Toy industry turns to Isaac Perlmutter to save it from tariffs

The toy industry has turned to a reclusive billionaire pal of President Trump to save it from heavy tariffs set to hit on Sunday, The Post has learned.

Desperate to avoid 15% tariffs on dolls, games, electronics and other products made in China, toy executives asked Isaac “Ike” Perlmutter to plead their case to the commander in chief, sources said.

“People reached out to Isaac to speak on behalf of the industry,” said a senior toy official familiar with the talks, who did not want to be identified. “He’s the guy from our point of view” who has the access and the influence, the person said.

Perlmutter, 77, is the chairman and former CEO of the Marvel Entertainment comic book empire, which he ran long before he became known for his big-budget action movies.

Perlmutter is also a member of the President’s Mar-a-Lago Club in Palm Beach, Florida, where the pair often dine together, according to reports. Before Trump became Commander-in-Chief, Perlmutter was known not to have been photographed since the 1980s. However, after Trump took office, the two men were photographed together on numerous occasions, including during White House transition meetings at Mar-A-Lago.

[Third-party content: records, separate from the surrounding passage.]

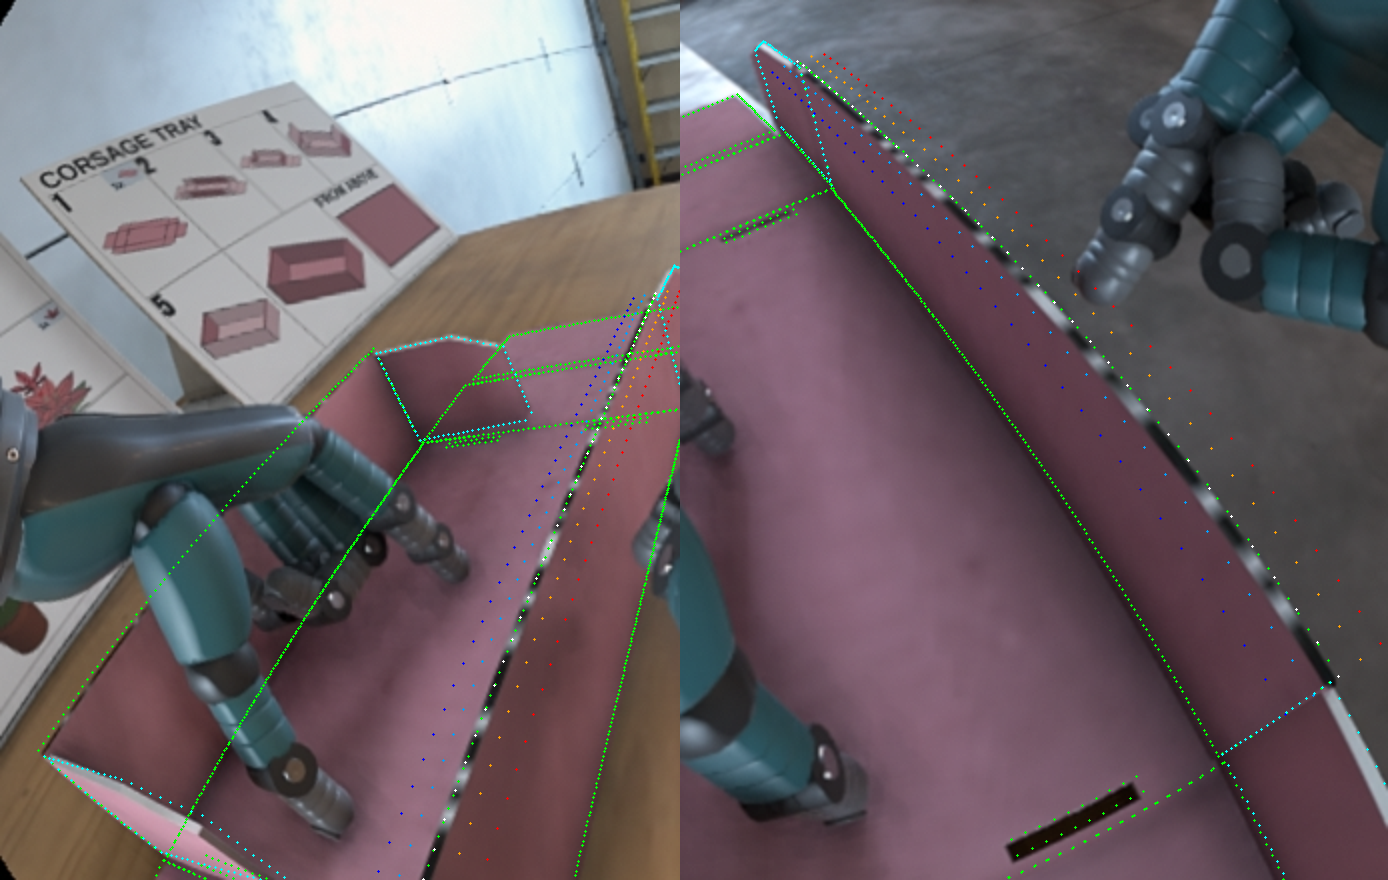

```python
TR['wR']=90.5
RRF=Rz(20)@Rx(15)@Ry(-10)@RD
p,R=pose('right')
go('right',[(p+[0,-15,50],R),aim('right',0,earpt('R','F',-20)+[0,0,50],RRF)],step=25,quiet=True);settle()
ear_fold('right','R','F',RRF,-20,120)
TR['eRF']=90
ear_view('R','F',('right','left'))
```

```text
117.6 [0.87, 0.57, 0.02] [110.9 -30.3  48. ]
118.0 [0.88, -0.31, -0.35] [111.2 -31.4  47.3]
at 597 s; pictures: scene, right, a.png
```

Perlmutter did not respond to requests for comment on whether he would intervene on behalf of the toy trade, which already won a tariff reprieve this fall. In August, Trump pushed back on a planned 10% tariff on Chinese-made toys, cellphones, laptops and other popular gift items after toymakers and retailers argued the Sept. 1 tariffs would ruin the holiday. .

“We’re doing this for the Christmas season,” Trump said in announcing the delay.

This time, with holiday items already on store shelves, toymakers can no longer argue that a pardon would stop Trump from looking like the Grinch, sources said.

On Tuesday, new rumors of a trade delay or deal were reported, but government officials gave no assurances. “The reality is that those tariffs are still on the table,” White House economic adviser Larry Kudlow said.

That left the toy industry searching for informal return channels for a savior, sources said.

“We continue to speak to the administration directly and indirectly,” Rebecca Mond, vice president of federal government affairs for the Toy Association, told the Post. “We leverage all the contacts we have in the administration,” Mond said without saying whether Perlmutter was among those contacts.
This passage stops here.